Parmi les règles formant ce qu’on appelle le « bloc de constitutionnalité », autrement dit, l’ensemble de normes suprêmes auxquelles les lois doivent se plier, figurent les « principes fondamentaux reconnus par les lois de la République », une catégorie simplement mentionnée par le Préambule de la Constitution de 1946, à laquelle le Conseil constitutionnel a donné depuis 1971 une importance de premier plan, en déterminant lui-même les « principes » en question. Bref, en dégageant de nouvelles règles constitutionnelles s’imposant au législateur. C’est pourquoi les spécialistes se sont interrogés sur les contours, initialement très flous, de cette catégorie : dès 1972, le publiciste Jean Rivero publie une tribune où il prend le Conseil à parti : « Quels principes ? Quelles lois ? Quelles Républiques ? » Des questions qui virent bientôt à l’accusation lorsque d’autres universitaires stigmatisent des principes « à géométrie variable, au contenu élastique et aux effets aléatoires.[1. D. Lochak, « Le Conseil constitutionnel protecteur des libertés », Pouvoirs, n° 13, 1980, p. 37.]» Ce mouvement contraint le Conseil à lever le voile sur le mode de création desdits principes dans une décision du 20 juillet 1988, où il explique qu’il y a un principe fondamental reconnu par les lois de la République « quand ledit principe se fonde sur une législation précise et constante, adoptée sous l’une des Républiques ayant précédé la constitution de 1946, et qu’il se trouve doté d’un caractère obligatoire et général ».
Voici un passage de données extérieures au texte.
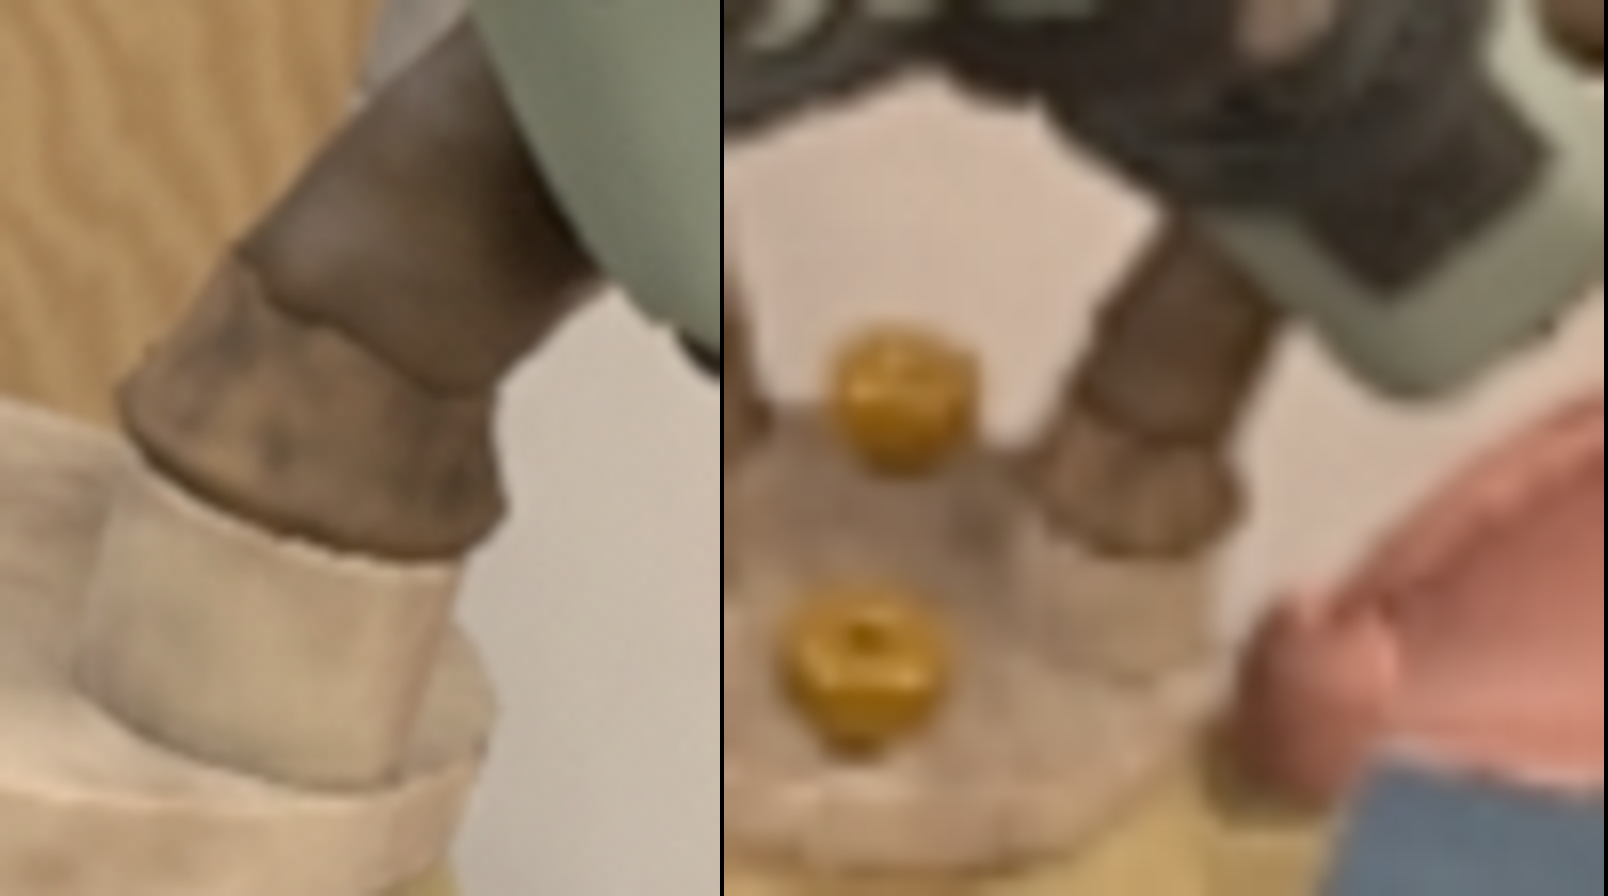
Il y a donc trois séries de critères : le  fait de se fonder « sur une législation précise et constante », le fait que celle-ci  a été « adoptée sous l’une des Républiques ayant précédé la constitution de 1946 », et enfin, le fait que le principe ait « un caractère obligatoire et général ».  Trois critères, ni plus, ni moins. Lorsque l’un des trois fait défaut, le Conseil doit refuser d’y voir un principe : notamment, comme c’est le cas en 1988, lorsque la législation n’est pas « constante », ou qu’elle est assortie de dérogations importantes. Mais à l’inverse, lorsque les trois critères sont bien présents, le Conseil a l’obligation de reconnaître l’existence d’un de ces principes – sans quoi les critères en question n’auraient qu’une valeur indicative, le Conseil conservant toute liberté de les fabriquer selon son bon plaisir. Une situation inacceptable au regard du principe de « sécurité juridique » – sans même parler de l’atteinte au principe démocratique.
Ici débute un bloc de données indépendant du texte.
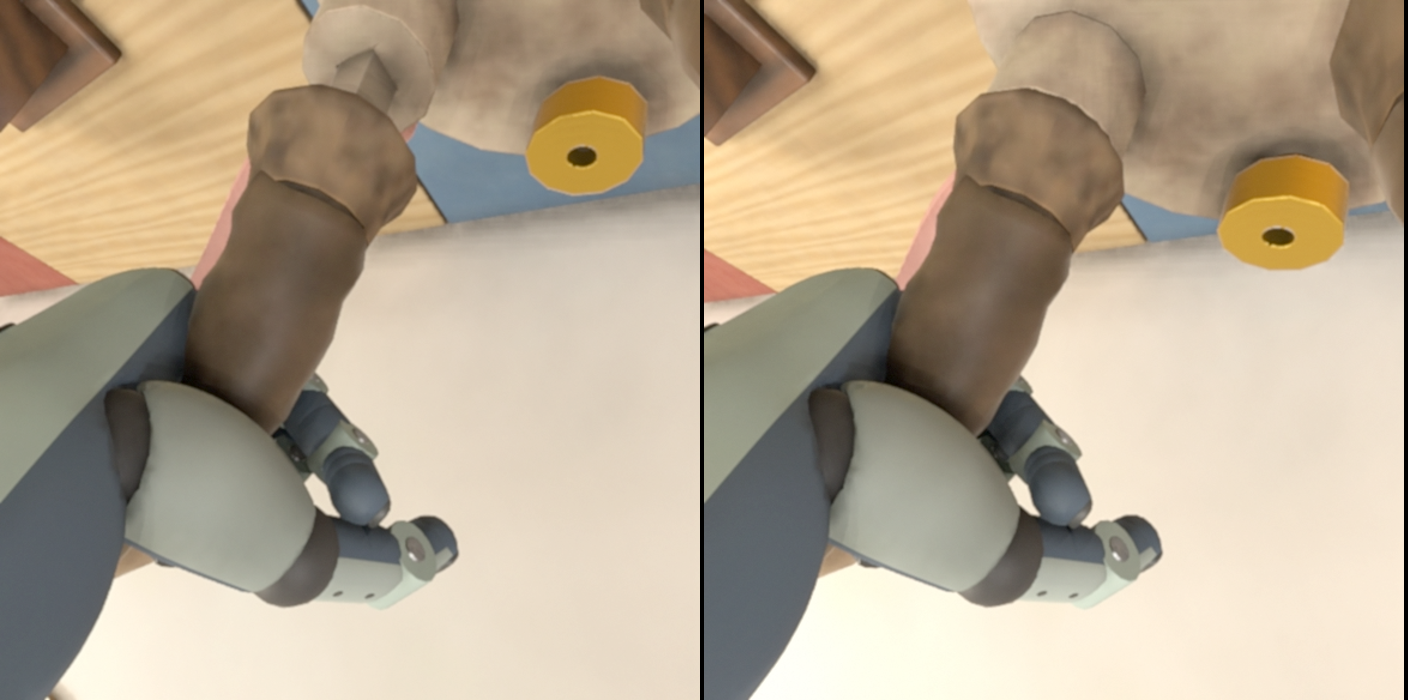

Or, c’est à une telle difficulté que se trouve confronté le Conseil avec la loi sur le mariage, puisque selon les requérants, « l’ouverture du mariage aux couples de personnes de même sexe méconnaît le principe fondamental reconnu par les lois de la République selon lequel le mariage est l’union d’un homme et d’une femme » – un argument auquel il est obligé de répondre, et qui semble imparable. En effet, au regard des critères précités, la définition du droit au mariage comme n’étant ouvert qu’aux couples de sexes différents constitue incontestablement un principe doté d’ « un caractère obligatoire et général », fondé sur une législation « précise et constante (…) adoptée sous l’une des Républiques ayant précédé la constitution de 1946 ». Le problème est donc simple : comme ne réussir à ne pas le reconnaître, ce qui obligerait à annuler la loi – et donc, à susciter l’ire de la majorité ?
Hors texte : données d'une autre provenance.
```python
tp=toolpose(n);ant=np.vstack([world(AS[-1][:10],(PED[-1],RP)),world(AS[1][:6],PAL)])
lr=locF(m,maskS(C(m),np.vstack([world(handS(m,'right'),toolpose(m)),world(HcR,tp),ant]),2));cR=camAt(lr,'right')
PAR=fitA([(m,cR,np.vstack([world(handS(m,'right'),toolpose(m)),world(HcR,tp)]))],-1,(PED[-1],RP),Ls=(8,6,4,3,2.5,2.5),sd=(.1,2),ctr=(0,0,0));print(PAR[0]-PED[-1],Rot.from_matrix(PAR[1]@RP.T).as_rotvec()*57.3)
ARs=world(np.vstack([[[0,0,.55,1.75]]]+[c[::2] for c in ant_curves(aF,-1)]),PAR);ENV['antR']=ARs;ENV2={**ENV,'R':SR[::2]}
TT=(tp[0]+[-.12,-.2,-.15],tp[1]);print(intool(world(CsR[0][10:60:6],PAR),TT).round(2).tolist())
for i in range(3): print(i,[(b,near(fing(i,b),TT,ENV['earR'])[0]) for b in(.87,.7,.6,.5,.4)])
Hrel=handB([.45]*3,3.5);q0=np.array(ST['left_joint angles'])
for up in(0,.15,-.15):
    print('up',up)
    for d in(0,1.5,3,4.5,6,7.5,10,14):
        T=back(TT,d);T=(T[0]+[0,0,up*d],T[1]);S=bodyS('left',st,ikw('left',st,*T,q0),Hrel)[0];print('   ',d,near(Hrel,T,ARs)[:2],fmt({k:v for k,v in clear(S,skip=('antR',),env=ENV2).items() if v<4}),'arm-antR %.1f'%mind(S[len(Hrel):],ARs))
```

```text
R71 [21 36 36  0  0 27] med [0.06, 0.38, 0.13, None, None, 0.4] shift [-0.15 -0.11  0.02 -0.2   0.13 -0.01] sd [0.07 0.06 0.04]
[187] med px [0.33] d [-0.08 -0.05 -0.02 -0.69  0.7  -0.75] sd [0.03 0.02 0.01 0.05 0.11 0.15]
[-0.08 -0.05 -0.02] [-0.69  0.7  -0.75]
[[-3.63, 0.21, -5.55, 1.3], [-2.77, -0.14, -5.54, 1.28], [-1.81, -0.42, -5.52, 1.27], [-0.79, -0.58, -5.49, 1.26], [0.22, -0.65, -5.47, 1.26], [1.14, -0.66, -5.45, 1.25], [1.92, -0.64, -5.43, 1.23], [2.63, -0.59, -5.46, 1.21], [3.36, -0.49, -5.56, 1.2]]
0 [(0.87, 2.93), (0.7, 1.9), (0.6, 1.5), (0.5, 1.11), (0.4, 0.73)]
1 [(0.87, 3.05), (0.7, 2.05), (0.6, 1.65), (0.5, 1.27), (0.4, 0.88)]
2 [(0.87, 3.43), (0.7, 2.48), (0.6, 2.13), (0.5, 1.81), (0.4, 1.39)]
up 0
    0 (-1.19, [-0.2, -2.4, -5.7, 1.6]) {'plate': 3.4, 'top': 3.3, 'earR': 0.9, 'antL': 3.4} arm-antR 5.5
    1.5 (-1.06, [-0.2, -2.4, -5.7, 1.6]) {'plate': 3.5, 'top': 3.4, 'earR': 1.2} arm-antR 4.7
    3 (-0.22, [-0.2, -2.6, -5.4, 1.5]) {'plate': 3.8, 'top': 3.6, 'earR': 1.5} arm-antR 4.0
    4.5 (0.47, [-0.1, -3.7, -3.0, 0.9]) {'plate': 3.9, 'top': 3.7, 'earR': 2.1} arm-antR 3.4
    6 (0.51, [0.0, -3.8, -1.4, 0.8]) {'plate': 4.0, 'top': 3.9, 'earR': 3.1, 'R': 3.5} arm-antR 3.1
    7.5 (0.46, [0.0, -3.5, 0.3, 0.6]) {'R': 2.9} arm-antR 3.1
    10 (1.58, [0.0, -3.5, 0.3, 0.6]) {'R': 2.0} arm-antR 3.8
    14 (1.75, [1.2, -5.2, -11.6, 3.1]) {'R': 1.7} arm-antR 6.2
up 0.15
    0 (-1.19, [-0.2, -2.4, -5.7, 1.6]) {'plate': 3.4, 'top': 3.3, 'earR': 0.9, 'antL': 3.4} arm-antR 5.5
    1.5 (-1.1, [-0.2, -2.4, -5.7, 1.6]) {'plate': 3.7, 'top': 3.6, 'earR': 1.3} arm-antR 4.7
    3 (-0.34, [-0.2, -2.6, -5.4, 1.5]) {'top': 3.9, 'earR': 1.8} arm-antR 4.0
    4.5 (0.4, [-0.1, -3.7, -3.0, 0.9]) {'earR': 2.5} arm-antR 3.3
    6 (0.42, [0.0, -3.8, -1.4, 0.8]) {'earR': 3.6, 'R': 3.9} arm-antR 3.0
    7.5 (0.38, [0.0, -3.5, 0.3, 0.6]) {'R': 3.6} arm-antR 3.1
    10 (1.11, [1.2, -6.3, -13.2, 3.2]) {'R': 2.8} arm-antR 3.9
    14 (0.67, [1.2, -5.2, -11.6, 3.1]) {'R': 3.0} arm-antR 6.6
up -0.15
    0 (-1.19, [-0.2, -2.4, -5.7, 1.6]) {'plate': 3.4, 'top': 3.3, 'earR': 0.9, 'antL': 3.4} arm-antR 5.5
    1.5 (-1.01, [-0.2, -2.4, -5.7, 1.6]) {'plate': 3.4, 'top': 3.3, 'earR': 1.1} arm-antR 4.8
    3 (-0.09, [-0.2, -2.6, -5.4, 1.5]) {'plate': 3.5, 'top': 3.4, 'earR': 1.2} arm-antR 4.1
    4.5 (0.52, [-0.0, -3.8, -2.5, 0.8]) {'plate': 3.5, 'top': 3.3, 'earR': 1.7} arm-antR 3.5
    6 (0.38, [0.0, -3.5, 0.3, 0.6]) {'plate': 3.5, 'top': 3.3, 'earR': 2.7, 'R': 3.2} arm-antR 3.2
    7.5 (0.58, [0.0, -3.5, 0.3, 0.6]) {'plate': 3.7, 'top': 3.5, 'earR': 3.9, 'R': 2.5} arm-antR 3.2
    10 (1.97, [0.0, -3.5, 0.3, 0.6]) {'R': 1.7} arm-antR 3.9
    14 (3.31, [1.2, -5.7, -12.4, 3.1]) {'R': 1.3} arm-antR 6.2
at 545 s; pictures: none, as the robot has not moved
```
Le Conseil, en l’espèce, va donc faire montre de rares talents de contorsionniste en se livrant à un double mouvement qui a pu échapper à la foule, mais que les connaisseurs ont apprécié à sa juste valeur. Un mouvement figurant dans le considérant 21 de sa décision : « si la législation républicaine antérieure à 1946 et les lois postérieures ont, jusqu’à la loi déférée, regardé le mariage comme l’union d’un homme et d’une femme, cette règle qui n’intéresse ni les droits et libertés fondamentaux, ni la souveraineté nationale, ni l’organisation des pouvoirs publics, ne peut constituer un principe fondamental reconnu par les lois de la République au sens du premier alinéa du Préambule de 1946 ».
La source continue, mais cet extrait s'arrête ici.